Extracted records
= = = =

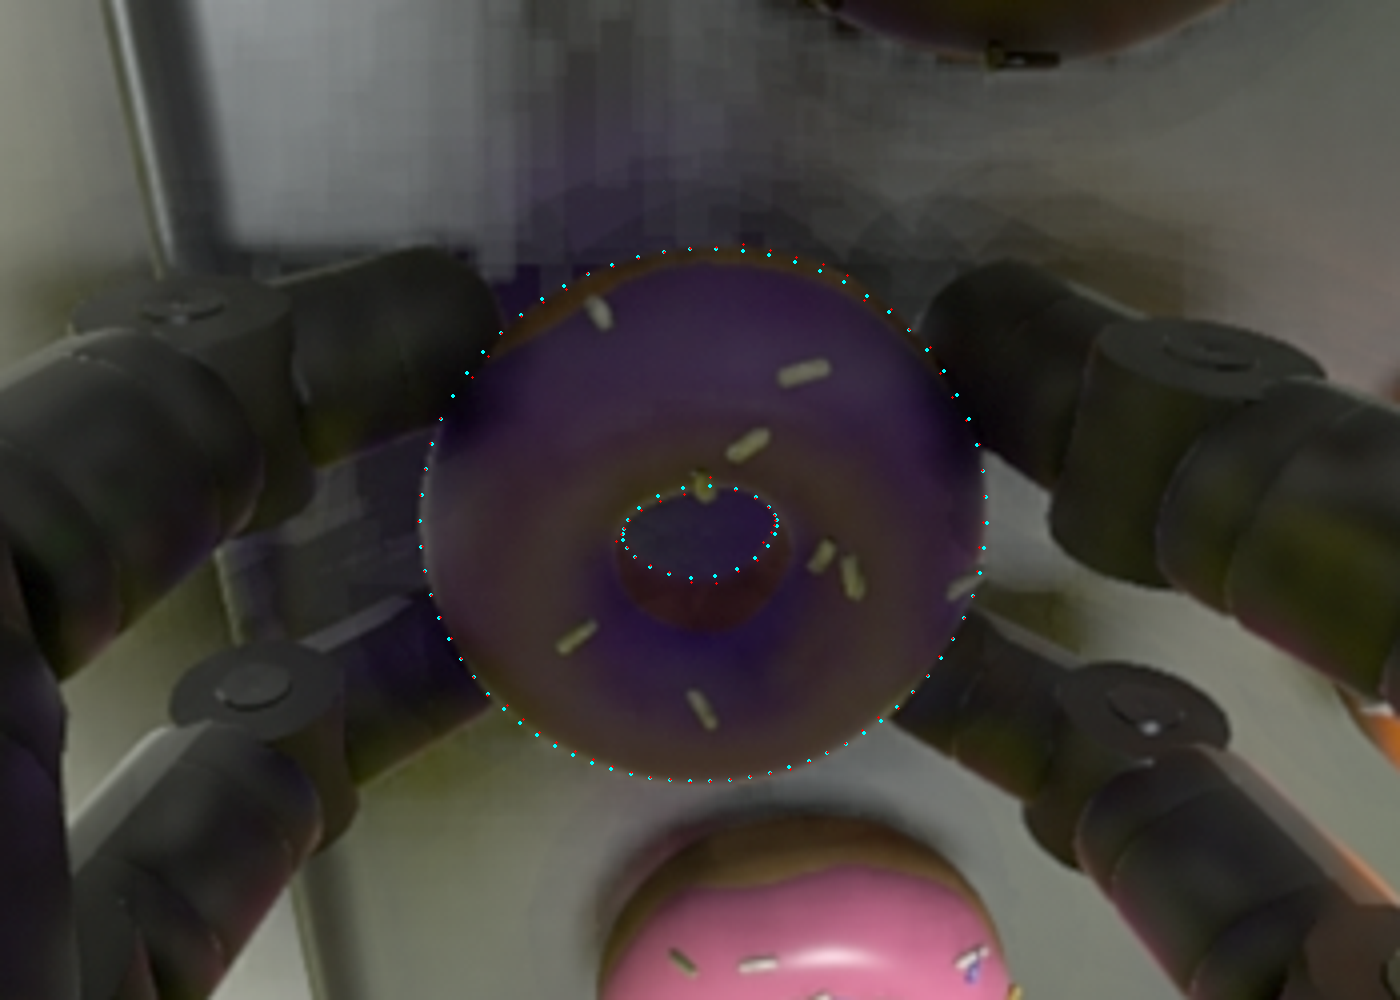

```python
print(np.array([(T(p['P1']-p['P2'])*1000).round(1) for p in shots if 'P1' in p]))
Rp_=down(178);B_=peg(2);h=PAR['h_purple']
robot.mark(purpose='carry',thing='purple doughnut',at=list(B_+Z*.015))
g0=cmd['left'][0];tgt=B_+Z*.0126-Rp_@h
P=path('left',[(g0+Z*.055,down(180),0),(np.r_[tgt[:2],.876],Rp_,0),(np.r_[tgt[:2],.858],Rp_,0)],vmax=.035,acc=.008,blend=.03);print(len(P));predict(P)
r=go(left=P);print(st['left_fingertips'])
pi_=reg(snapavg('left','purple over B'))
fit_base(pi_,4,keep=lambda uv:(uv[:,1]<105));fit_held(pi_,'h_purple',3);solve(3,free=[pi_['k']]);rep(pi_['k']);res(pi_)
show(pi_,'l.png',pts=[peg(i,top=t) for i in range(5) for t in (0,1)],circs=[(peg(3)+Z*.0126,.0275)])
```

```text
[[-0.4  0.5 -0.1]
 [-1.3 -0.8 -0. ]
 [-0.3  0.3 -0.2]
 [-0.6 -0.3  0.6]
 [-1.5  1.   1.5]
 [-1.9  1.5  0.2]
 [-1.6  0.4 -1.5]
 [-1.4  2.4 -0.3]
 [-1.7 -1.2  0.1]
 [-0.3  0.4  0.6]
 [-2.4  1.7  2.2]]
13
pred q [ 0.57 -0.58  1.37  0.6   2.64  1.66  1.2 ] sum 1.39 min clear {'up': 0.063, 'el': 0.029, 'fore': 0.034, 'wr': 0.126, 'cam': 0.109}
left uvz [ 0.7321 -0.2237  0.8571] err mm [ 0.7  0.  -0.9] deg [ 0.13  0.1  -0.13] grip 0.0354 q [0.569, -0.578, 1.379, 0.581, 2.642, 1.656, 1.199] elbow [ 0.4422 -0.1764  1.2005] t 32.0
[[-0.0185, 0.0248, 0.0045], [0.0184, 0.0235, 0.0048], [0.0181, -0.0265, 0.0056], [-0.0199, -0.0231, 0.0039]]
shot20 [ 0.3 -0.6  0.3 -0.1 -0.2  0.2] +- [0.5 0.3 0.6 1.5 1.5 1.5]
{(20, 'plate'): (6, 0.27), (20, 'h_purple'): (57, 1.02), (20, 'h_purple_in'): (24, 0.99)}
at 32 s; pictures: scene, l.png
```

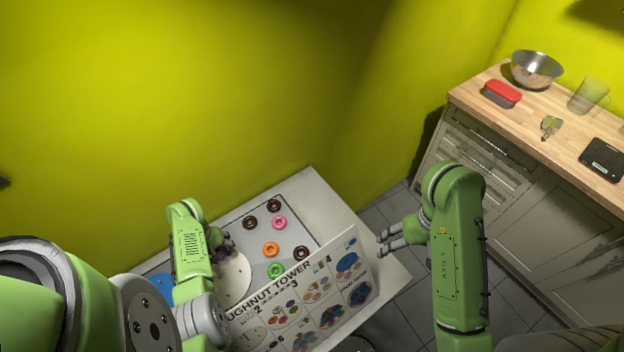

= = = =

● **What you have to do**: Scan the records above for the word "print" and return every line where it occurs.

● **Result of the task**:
print(np.array([(T(p['P1']-p['P2'])*1000).round(1) for p in shots if 'P1' in p]))
P=path('left',[(g0+Z*.055,down(180),0),(np.r_[tgt[:2],.876],Rp_,0),(np.r_[tgt[:2],.858],Rp_,0)],vmax=.035,acc=.008,blend=.03);print(len(P));predict(P)
r=go(left=P);print(st['left_fingertips'])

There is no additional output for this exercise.